Monseigneur était un peu vieux, mais au fond, lui qui connaissait tout cela, s’était peut-être dit : « Au couvent, cette petite va se reposer ! »

Un soir qu’Anne-Marie avait ainsi bien pleuré, elle s’endormit enfin. Toute cette journée, elle avait été obsédée par la pensée qu’il lui faudrait enfin aller le lendemain dans le grenier, faire le ménage de ce qu’elle appelait le coin des mites. Et toute la journée, à cette idée, elle avait eu peur ; peur de monter seule là-haut, peur de remuer les énormes coffres, de sortir les manteaux de sa mère qui ne servaient plus depuis si longtemps ; son imagination grossissait les mites à la proportion d’insectes apocalyptiques.

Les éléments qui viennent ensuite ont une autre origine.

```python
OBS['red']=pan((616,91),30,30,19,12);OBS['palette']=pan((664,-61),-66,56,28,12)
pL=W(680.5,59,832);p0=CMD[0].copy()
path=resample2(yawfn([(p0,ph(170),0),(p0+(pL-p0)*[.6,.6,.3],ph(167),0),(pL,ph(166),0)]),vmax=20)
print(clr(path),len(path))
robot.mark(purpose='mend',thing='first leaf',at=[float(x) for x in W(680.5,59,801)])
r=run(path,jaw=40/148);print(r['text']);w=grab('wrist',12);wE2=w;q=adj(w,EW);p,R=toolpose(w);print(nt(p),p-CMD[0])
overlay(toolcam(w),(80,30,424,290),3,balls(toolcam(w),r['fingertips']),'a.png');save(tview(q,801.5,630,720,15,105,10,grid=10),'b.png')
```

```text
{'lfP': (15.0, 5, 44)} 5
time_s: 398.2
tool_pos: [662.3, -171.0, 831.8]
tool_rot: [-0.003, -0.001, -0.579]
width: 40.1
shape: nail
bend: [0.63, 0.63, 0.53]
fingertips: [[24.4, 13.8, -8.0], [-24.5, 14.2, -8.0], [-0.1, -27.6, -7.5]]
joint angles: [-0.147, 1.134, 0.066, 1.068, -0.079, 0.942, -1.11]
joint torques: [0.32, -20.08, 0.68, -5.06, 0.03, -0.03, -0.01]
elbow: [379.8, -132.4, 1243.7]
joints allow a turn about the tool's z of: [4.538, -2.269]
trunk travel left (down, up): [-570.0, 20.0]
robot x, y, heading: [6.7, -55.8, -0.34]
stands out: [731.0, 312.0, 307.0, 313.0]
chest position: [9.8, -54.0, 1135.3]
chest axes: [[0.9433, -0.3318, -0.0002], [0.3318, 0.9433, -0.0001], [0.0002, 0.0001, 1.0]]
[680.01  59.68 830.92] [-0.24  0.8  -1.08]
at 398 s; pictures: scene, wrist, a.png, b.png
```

Elle avait peur, peur, peur.

Quand elle fut endormie, en se disant, demain je monterai tout de même, elle se vit tout de suite devant les immenses malles, essayant d’en soulever les couvercles, et se disant : « Non, non, je ne pourrai pas. Qu’est-ce que maman doit penser de ma lâcheté ! »

Et d’impuissance, elle allait se remettre à pleurer quand elle aperçut, au-dessus des coffres, sa mère, assise et qui se berçait en la regardant, souriante et silencieuse. Anne-Marie poussa un cri de tendresse et de joie. « Ô maman, maman ! » Puis elle vit les lèvres s’ouvrir, et elle entendit une voix douce, douce, parce qu’elle venait du ciel, et qui disait :

— Tu me remplaces bien, ma petite. Je suis fière de toi. Je suis surprise, aussi. Tu es si jeune, ma pauvre petite. Continue, va, je vais t’aider.